Spinal cord ependymomas and the appearance of other de novo tumors: A systematic review

Abstract

Introduction: Ependymomas are rare glial tumors of the brain representing less than 5% of brain tumors. However, spinal cord ependymomas in adults account for over 60% of all ependymomas including those arising from the filum terminale and only 40% are intracranial. Reports of the appearance of another neoplasia at a different location in patients with spinal ependymoma are scarce. Methods: We searched PubMed for studies related to spinal cord ependymomas published over the last 30 years (from January 1984) and retrieved 1197. Results: We identified only two studies that met our criteria and we found an incidence of 9% of secondary neoplasias after treatment for spinal ependymoma. The neoplasms were diagnosed from 2 months to 20 years after patients underwent surgery for intraspinal ependymoma. These included pancreatic cancer, prostate cancer, Hodgkin lymphoma, intracranial meningioma, mucin-producing pulmonary adenocarcinoma, gastric cancer and astrocytoma.
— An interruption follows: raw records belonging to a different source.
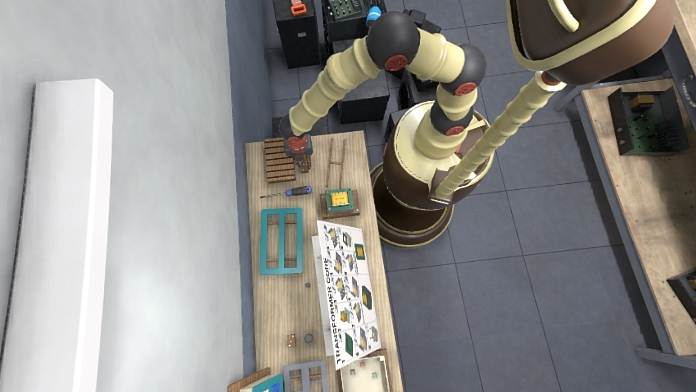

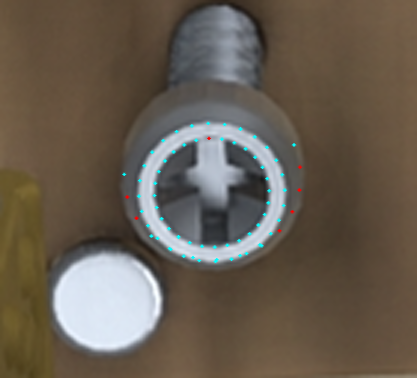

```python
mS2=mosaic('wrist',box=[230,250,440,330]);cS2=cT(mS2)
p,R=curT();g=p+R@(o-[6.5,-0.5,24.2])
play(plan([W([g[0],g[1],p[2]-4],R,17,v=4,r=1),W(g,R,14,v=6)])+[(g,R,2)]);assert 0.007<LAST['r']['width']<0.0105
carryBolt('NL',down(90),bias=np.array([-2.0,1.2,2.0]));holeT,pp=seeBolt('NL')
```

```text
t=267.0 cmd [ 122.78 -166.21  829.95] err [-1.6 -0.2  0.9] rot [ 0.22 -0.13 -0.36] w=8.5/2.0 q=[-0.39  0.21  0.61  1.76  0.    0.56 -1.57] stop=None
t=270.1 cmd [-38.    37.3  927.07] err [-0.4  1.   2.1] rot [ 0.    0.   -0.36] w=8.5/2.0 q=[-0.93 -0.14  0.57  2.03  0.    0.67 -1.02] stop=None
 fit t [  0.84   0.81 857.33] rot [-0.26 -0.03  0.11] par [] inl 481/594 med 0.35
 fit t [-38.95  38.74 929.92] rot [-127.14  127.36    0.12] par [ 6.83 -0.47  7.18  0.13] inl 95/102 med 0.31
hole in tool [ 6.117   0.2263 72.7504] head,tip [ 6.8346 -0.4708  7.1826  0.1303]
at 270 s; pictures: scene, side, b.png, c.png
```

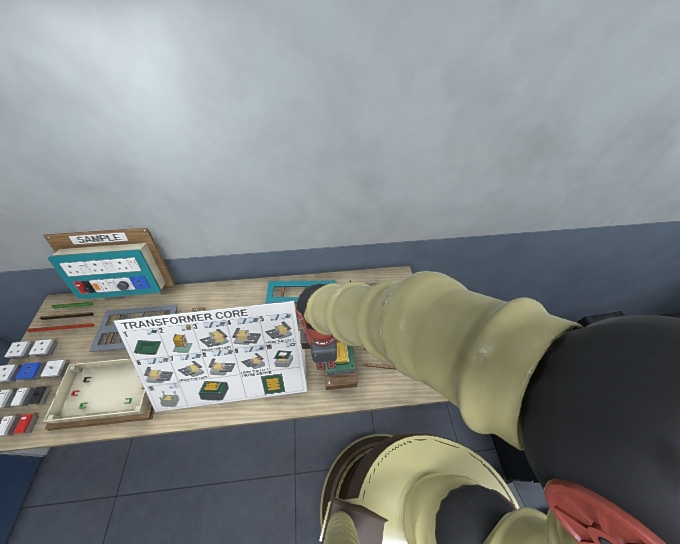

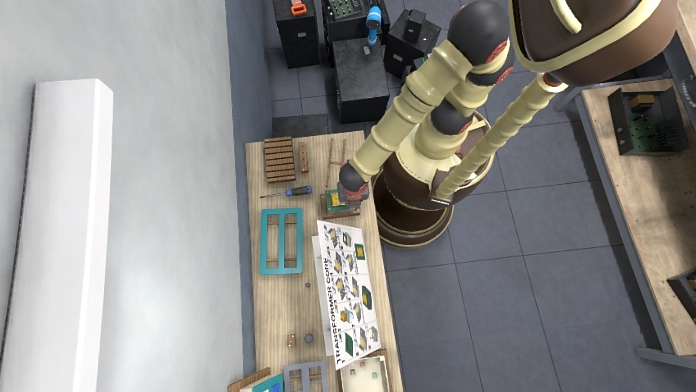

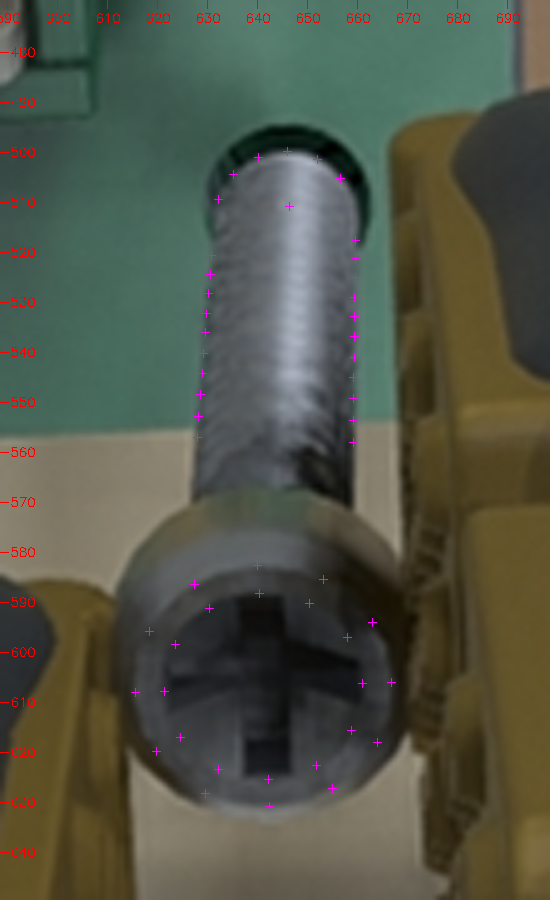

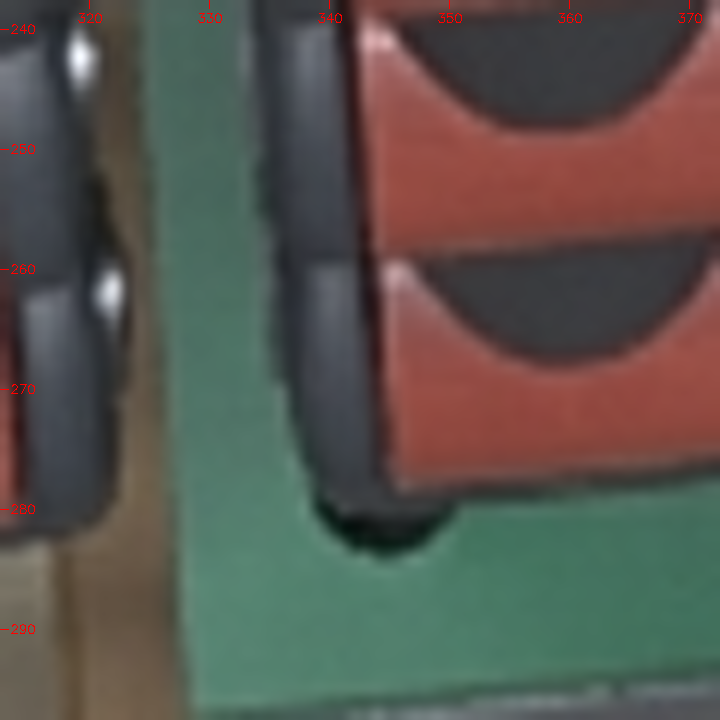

Conclusions: The genetic abnormalities affecting patients with spinal ependymomas may indicate a predisposition to the development of secondary cancers or a general failure of the repairing mechanism in their DNA. The unaffected survival rates in those individuals permit for a long period the accumulation of different mutations on the genome and thus the appearance of a second cancer. However, more studies are needed, particularly in young patients with high survival rates.